Também em Portugal, a Constituição de 1933, portanto no século passado, no artigo 8º, inciso 19, consta “o direito de resistir a quaisquer ordens que infrinjam as garantias individuais, se não estiverem legalmente suspensas”.Como s vê, agora não se trata de resistência popular.

Nuno Rogeiro, sintetiza a conseqüência da positivação do Direito de Resistência com as seguintes palavras:

“Quando a ordem positiva reconhece o Direito de Resistência, não está, por esse facto, a admitir um direito à rebelião: esta é uma revolta contra a lei e aquela uma reacção à ilegalidade, se bem que a acessoriedade de actos violentos e a possível passagem à Resistência activa desperte problemas análogos aos criados pelo “excesso de legítima defesa na esfera penal”.

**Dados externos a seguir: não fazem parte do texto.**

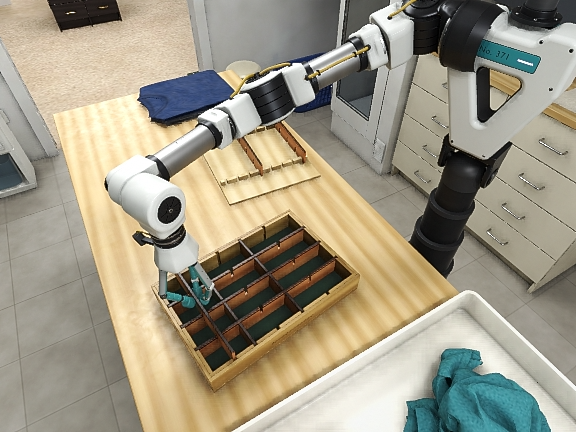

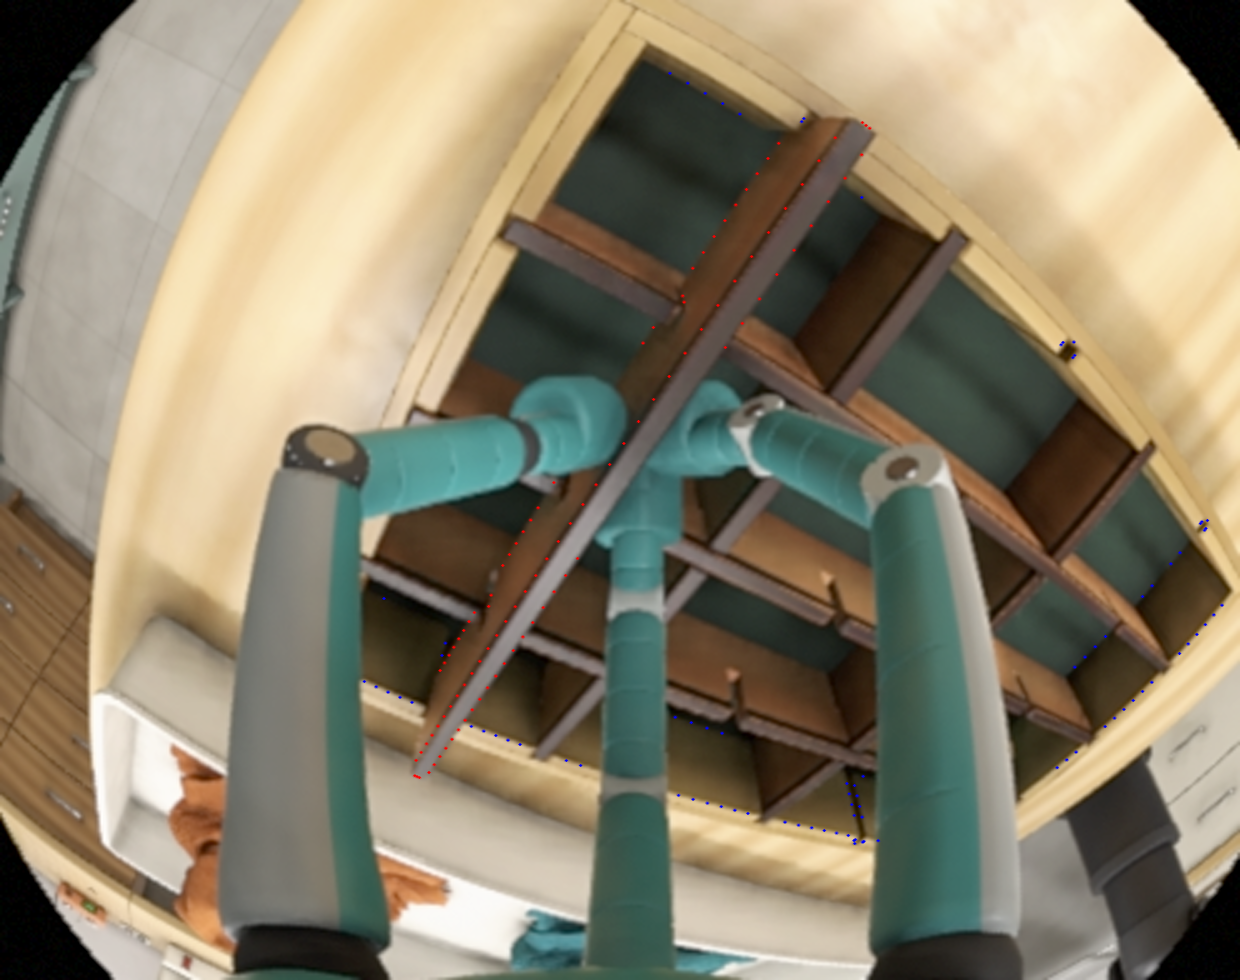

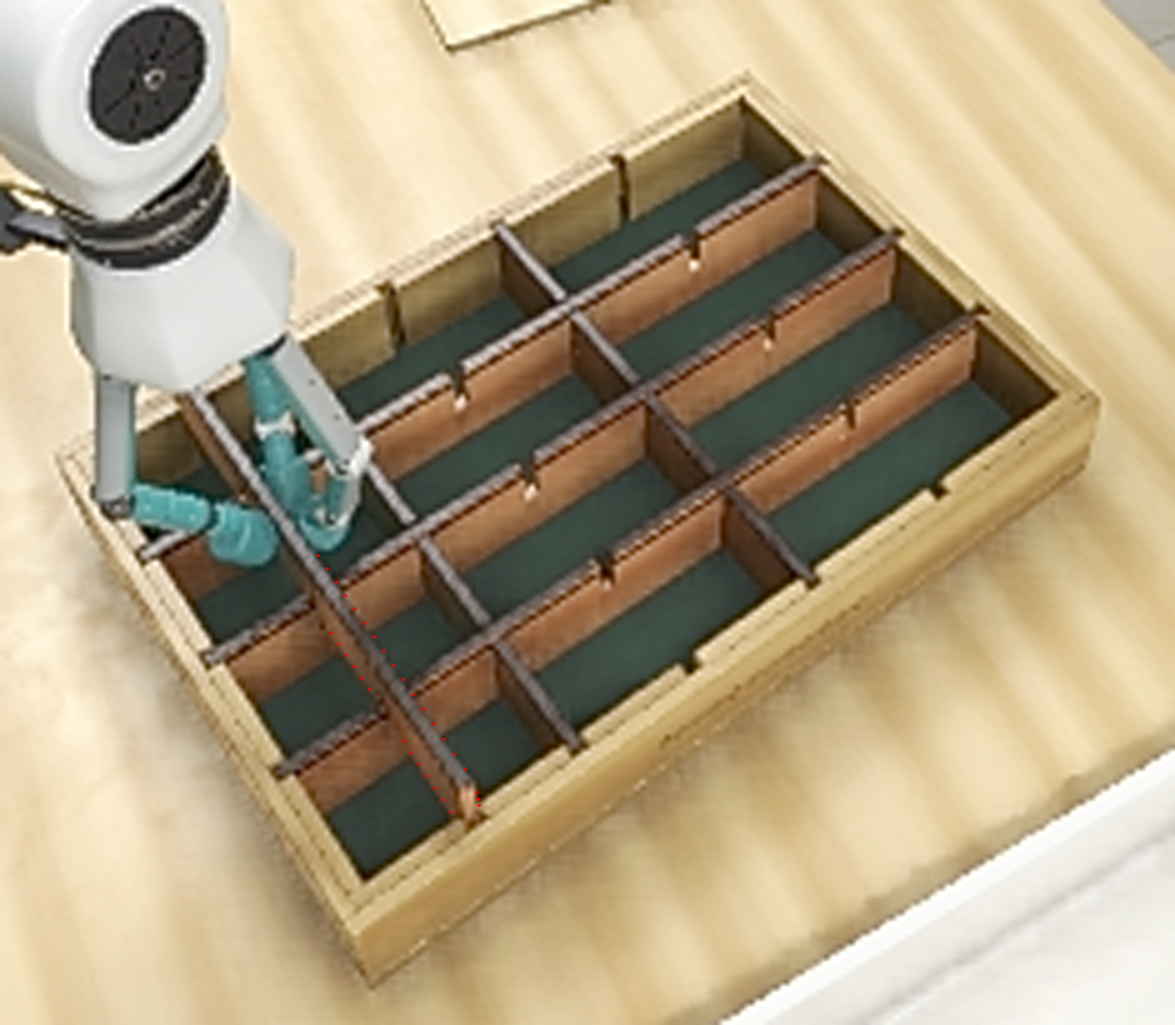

O Direito de Resistência, mesmo com a sua releitura positivada, passou a ser combatido. L. Duguit, entre envergonhado e crítico, ensina:

“O Direito de insurreição, incontestável em teoria, é de fato desprovido de eficácia. A lei constitucional de um país não pode reconhecê-lo sem lançar nesse país um fermento de anarquia”.

É velho temor diante do povo a construir o seu destino.

Apesar disso, a Lei Fundamental da Alemanha em seu art. 20, inciso 4, reconhece o direito de resistência, depois de caracterizar o Estado Democrático:

“Não havendo outra alternativa, todos os alemães têm o direito de resistir contra essa ordem”.

Em Portugal, a Constituição da República, de 1976, reafirma o direito de resistir à ordem que contraria direitos, liberdades e garantias individuais. Ambas essas Constituições, assim, pensam o Direito de Resistência como direito individual. Ou como meio de limitação do poder político. Mas, curiosamente, a Constituição da República Democrática Alemã, de 1968, e a Constituição Portuguesa de 1976, reconhecem o direito de insurreição a outros povos, ou como está escrito: o “direito dos povos à insurreição”.

Esse Direito de Resistência, tão fortemente discutido na França nos anos 50, por, dentre outros, Laubadere, Debbash e Nizard, ainda merece, hoje, nosso olhar e nosso estudo?

Penso que sim. Digo que é um tema ainda atual que não se alimenta apenas da memória da boa Antígona. Porém, as bases de sua compreensão já são outras. Ainda deve-se cumprir um processo de maturação de idéias.

É que, hoje, ao lado dos velhos processos de retirada de direitos, por seu desrespeito ou por sua revogação, há uma forma imperceptível de usurpação daqueles direitos que implica em mantê-los nos textos de lei, mas em substituí-los pela lógica perversa e fria do mercado, o mesmo em deixar a norma, mas raptar-lhe o espírito.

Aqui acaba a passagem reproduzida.